児童書


列車はこの闇をぬけて

ディルク・ラインハルト/作 天沼春樹/訳


ページ数: 416ページ
対象年齢: 十代から
発売日:2017年12月28日
ISBN:978-4-19-864536-6
判型/仕様:B6判
定価:本体2,100円+税

 内容紹介

米国に働きに行ったきりの母親を追って、14歳のミゲルは故郷グアテマラを出た。同じように米国を目指す4人の同年代の若者に出会い、ともに貨物列車の屋根に乗ってメキシコを縦断する旅を始める。追いはぎや悪徳警官から逃れ、飢えや寒さに耐えながら旅を続けるうちに、5人の間には、固い友情がうまれるが…? ドイツ児童図書賞にノミネートされ、話題を呼んだYA小説。

 著者プロフィール

ディルク・ラインハルト
1963年ドイツのベルクノイシュタットに生まれる。

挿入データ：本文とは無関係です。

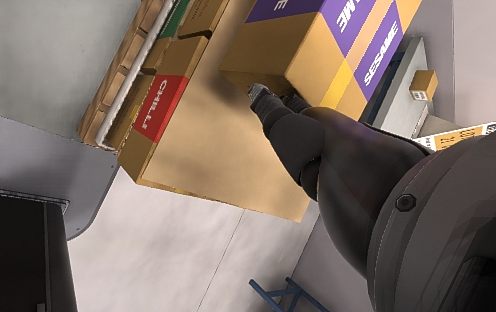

ミュンスター大学で歴史学の博士号を取り、同大学で研究員を勤めた後、フリージャーナリスト、コピーライターなどの仕事のかたわら、作家として活動を始める。考古学と歴史の知識をもとにした「アナスタシア・クルーズ」シリーズ(未訳)で児童書の作家としてデビュー。ナチスのヒトラーユーゲントに対抗した若者たちを描いた「エーデルワイス海賊団」(未訳)で話題を呼ぶ。「列車はこの闇をぬけて」は、2016年にドイツ児童図書賞最終候補となり、2年に一度だけ贈られる他文化の受容と寛容さを促す本に与えられるフリードリヒ・ゲルステッカー賞を受賞した。

 著者プロフィール

天沼春樹
1953年埼玉県川越市生まれ。中央大学大学院博士課程修了。中央大学文学部兼任講師。著書に「水に棲む猫」(日本児童文芸家協会賞受賞)、「夢みる飛行船―イカロスからツェッペリンまで」(時事通信社)、「アントンベリーのながいたび」(鈴木出版)など。訳書に「フェリックスとお金の秘密」(徳間書店)、「リックとリック」(ほるぷ出版)など多数。